Even though he enjoys a strong young Gaul fanbase, Besson has been criticized by French critics for making American-style action movies that lack depth and originality. But it’s precisely these commercial titles that have helped EuropaCorp’s films account for more than 40% of French film exports over the past two years.
“Taken” director Pierre Morel also toplines the company’s next high-profile actioner, John Travolta-starrer “From Paris With Love,” due in late 2009.
But EuropaCorp’s not trying to take over Hollywood, just be a reliable supplier for the France and the rest of Europe, as well as the U.S.
“Our focus is to make the best possible films that we’d want to watch and give our American partners their money’s worth,” says Besson.
But, he adds: “Studios have been in Hollywood for 100 years and if we can just live alongside them, it’s perfect for us.”
But the publicly traded company will need to make bigger pics to reduce the volatility of its quarterly results.

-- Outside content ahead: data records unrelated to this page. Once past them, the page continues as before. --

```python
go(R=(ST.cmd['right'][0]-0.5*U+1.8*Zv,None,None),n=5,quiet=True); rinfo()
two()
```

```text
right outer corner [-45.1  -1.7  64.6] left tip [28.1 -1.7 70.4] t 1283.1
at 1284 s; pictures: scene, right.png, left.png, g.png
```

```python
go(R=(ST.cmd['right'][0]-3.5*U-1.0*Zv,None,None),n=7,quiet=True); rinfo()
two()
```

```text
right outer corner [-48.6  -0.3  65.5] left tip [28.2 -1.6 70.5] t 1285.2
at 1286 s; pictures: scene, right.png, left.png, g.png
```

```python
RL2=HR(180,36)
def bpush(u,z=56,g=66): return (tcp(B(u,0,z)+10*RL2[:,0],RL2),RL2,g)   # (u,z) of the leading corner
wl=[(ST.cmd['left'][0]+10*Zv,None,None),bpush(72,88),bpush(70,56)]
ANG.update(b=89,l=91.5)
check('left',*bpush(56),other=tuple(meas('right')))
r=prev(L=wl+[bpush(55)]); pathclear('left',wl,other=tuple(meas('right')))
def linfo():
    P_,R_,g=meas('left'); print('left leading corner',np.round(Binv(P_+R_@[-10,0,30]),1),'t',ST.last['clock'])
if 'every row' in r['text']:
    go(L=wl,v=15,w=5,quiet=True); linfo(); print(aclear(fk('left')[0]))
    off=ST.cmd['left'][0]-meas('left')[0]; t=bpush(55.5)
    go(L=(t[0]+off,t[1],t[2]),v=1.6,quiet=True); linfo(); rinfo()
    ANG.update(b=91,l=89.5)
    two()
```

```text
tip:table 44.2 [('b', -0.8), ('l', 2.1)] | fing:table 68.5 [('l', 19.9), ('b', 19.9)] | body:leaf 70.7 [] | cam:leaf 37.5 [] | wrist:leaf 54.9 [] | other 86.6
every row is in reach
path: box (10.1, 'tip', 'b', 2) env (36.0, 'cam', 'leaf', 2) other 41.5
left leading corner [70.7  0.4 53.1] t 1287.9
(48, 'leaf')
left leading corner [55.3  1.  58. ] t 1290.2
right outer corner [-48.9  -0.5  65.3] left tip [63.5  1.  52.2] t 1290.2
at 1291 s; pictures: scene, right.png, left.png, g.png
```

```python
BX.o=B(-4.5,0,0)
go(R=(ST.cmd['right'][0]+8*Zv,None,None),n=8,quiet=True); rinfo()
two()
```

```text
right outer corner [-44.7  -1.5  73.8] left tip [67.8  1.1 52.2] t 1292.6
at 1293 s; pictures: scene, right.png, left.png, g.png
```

Although revenues have climbed by 19% since Jan. 1, EuropaCorp’s stock has fallen by 73% since the shingle sought public listing in May 2007.
Even those critical of Besson’s taste admit that he deserves credit for mentoring tyro and soph helmers: Morel, Louis Leterrier, Xavier Gens, Alexandre Aja and Olivier Megaton — much of France’s new genre wave.
“EuropaCorp’s model of apprenticeship is reminiscent of the old Hollywood studio system, in which filmmakers are brought up in an organized infrastructure of technical support and creative mentorship,” says Constantine.
John Hopewell and Ali Jaafar contributed to this report.